By Khulekani Dumisa (@sirkhulz)
A few (okay – more than a few) years ago I started life out as a candidate attorney and I was fortunate enough to secure articles with a top law firm which made buying my first car an exciting prospect. After looking at my options carefully, I settled on a VW Polo. The race was a close one between the Polo and a Ford Fiesta but after much negotiation, the VW sales lady had an ace up her sleeve and threw in a maintenance plan to seal the deal. Notice something strange, the Toyota Yaris wasn’t even in consideration. In fact such was the gap between the Polo and the Yaris that the longest running banter between a friend who’d gone for the Yaris and I, was that since my car was the luxurious one of the two, if we ever went on a long drive, it would have to be used for such a trip. Fast forward to 2017, the folks at Toyota have decided to get serious about the Yaris and close the gap between the Yaris and the segment leaders. This is an exciting prospect that not impossible at all.
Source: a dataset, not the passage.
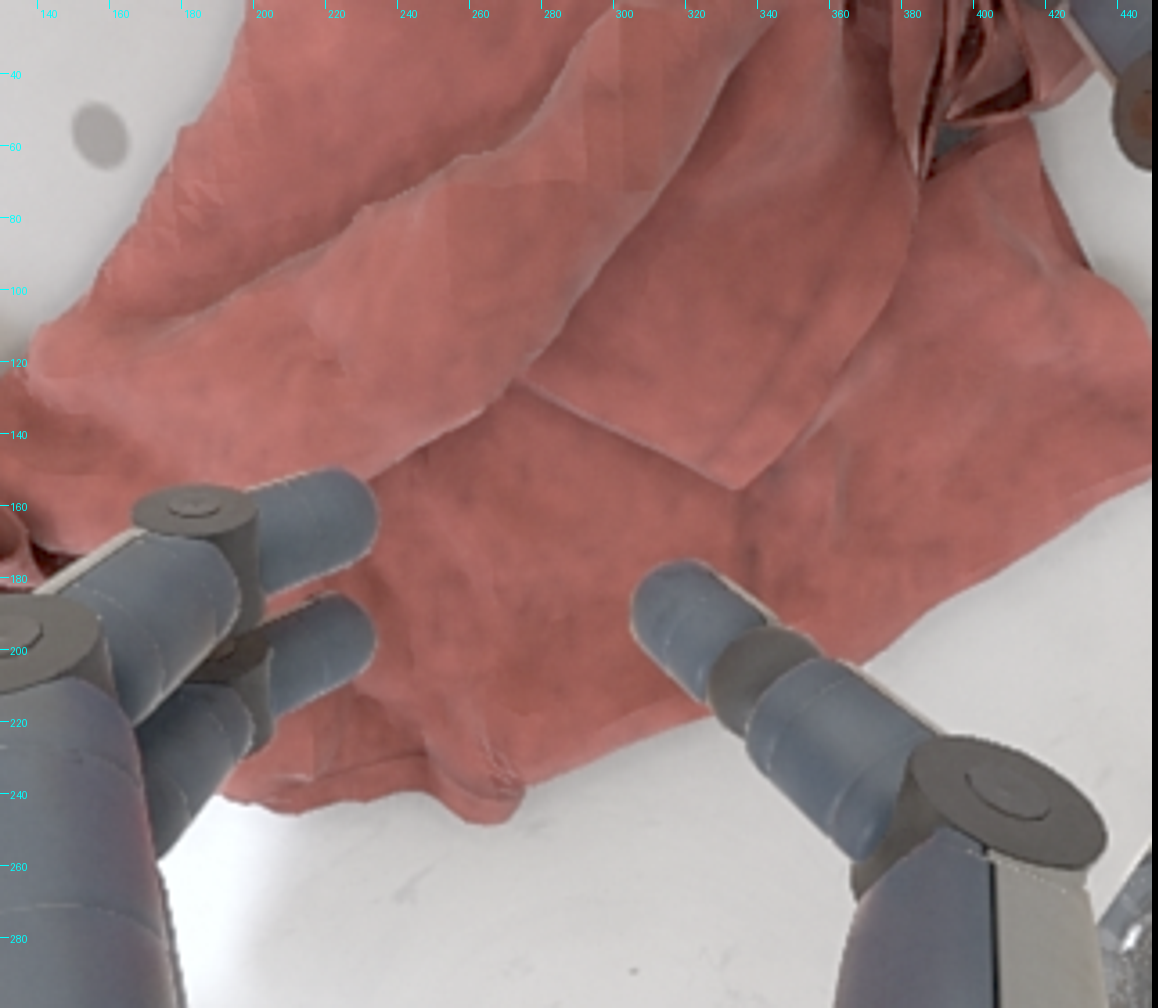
They have made similar strides with the Toyota Etios although the gap still remains between it and the Polo Vivo.When the invitation to attend the launch of the new Yaris landed on my desk, I must confess to feeling extremely excited as memories of the banter of my former days came flooding back. Could the folks at Toyota have finally bridged the gap between the segment leader and the Yaris was the question I’d ask myself going to the launch. You might say that’s an unfair approach and each car should be judged on its own merits. True as that may be, the reality is that consumer in this segment is no longer a first time buyer I once was and has gotten very, very discerning. This buyer is likely to think long and hard about their decision and go over their options, naturally using the market leader as a yardstick, before they settle on what they want. As if Toyota were aware of what was on my mind, the launch kicked off with a long test drive. I mean within 20 minutes of landing, I was behind the wheel of the new 1.5 Yaris Pulse. The first impression was that Toyota has stepped things up. The design of the exterior looked bolder, all the way from the front with new headlights and refreshed grille to the back with new tailgate, bumper and lamp clusters.
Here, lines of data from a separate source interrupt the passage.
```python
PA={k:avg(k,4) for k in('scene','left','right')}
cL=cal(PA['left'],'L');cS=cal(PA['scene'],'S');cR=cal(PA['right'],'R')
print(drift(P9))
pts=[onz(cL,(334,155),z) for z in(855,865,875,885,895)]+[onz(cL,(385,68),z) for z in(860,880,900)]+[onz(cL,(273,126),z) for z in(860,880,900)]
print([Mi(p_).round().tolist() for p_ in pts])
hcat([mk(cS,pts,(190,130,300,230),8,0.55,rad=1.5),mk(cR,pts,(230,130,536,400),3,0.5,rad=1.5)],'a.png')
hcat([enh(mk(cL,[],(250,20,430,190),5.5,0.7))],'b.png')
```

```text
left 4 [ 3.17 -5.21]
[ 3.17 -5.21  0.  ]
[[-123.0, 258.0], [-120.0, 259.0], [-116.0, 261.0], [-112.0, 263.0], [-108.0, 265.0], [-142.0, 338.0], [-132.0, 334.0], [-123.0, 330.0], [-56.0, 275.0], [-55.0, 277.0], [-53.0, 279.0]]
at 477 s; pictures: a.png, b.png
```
The two tone body colour option made a statement of a car that wasn’t there as a bridesmaids for the likes of VW Polo but rather a car that was there to take its place at the altar and say I do as number 1. True to old habits, I opened the back door before I got upfront and I was pleased with the legroom for the back passengers. The only criticism was the more than generous legroom may have come that the expense of the boot. It’s still a decent boot but it could have been better.
Hoping upfront was an experience of its own. I got the same connection I’d gotten with models far up the Toyota line such as the new C-HR and the Fortuner. The dashboard looked clean and uncompromisingly good with a newly designed three-spoke steering wheel, propeller-style air vents, multimedia screen and controls in the centre console.
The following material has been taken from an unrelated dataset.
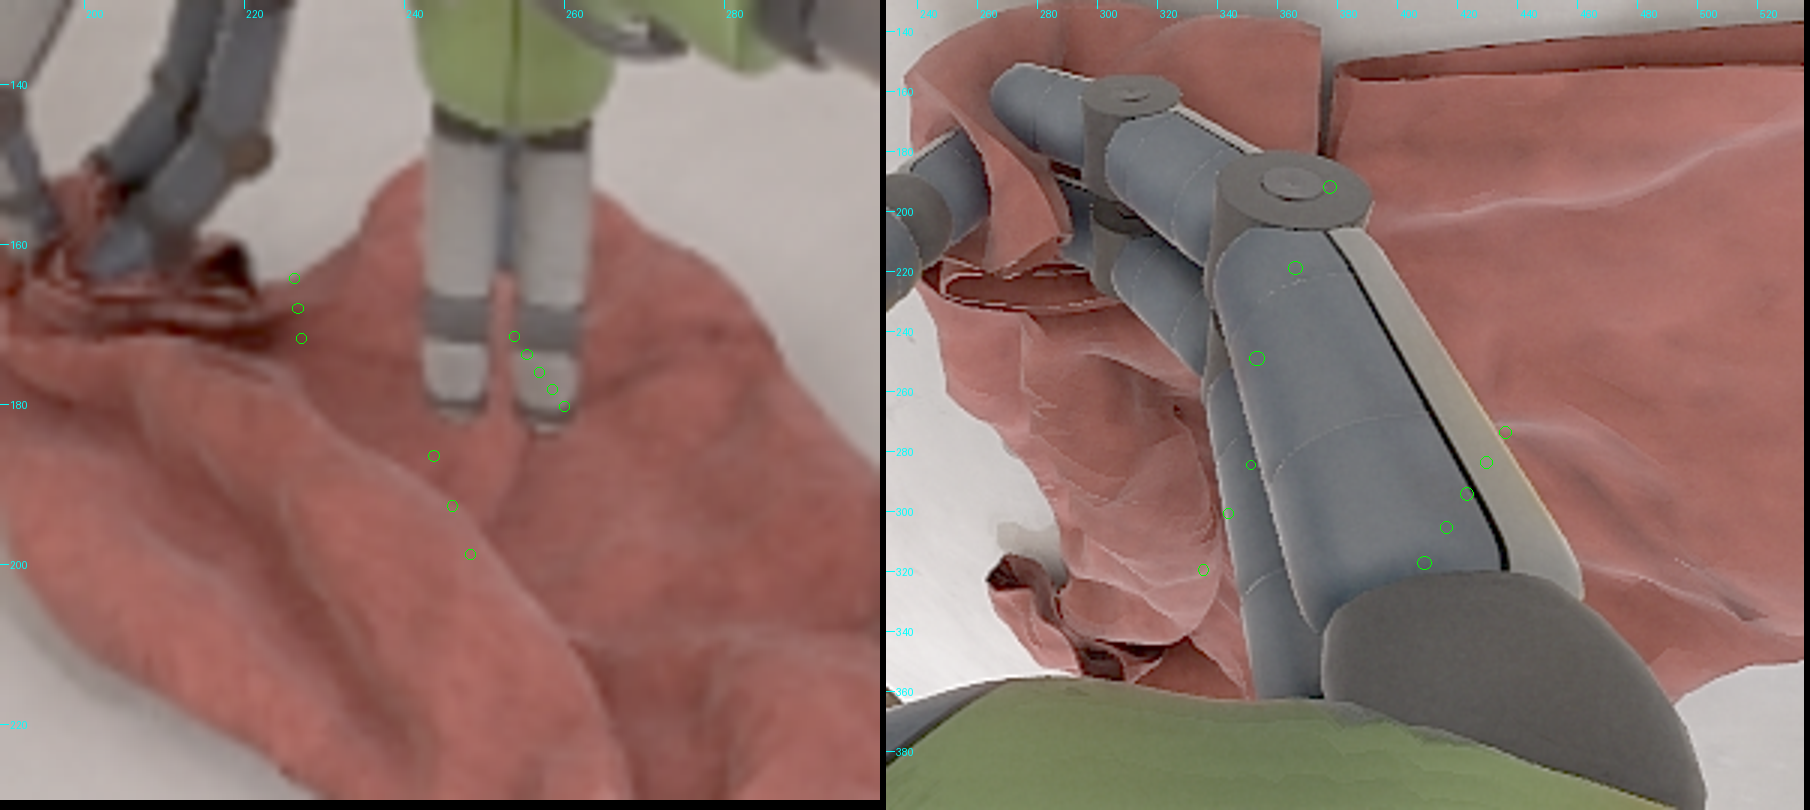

The drive in the 1.5 Pulse was composed and the engine was very responsive. It felt like a different car from previous generations. This 1.5 engine is actually a new engine in the range, sits above the entry level 1.0 engine and replaces the previous generation 1.3 engine. Good news is that the 1.5 is more powerful (with 82 kW and 132 Nm) and more fuel efficient than the 1.3. Later on I got to try out the 1.5 Yaris Pulse Plus CVT in automatic guise. For this one, the folks at Toyota have thrown in a sport button and mounted paddle shifts on the wheel. Make no mistake, this is a good engine but I didn’t enjoy the noise feedback. I had to rely on the rev counter to see that I wasn’t abusing the engine. Only when I took things into my own hands by using the paddle shifts to sidestep the CVT’s delayed changes, did the engine feel quieter and as if it was operating in its natural space. Toyota should have done more with noice cancellation. The pricing for the Yaris is: – 1.0 Pulse MT: R199,000; – 1.5 Pulse MT: R228,700; – 1.5 Pulse CVT: R241,400; – 1.5 Pulse Plus CVT: R249,600; and – Hybrid: R307,200 (making the Yaris the only local car in its segment available with hybrid power). The above prices are inclusive of a 3 year/45 000km service plan and a 3 year/100 000km warranty. My overall impression was that the new Toyota has taken a great leap forward to make the Yaris Pulse capable of holding its own against the market leaders and, if they are not care, possibly beat them to the summit. Dislike: smallish boot. Likes: rear legroom and interior quality. Party tricks: two tone body colours and paddle shifts.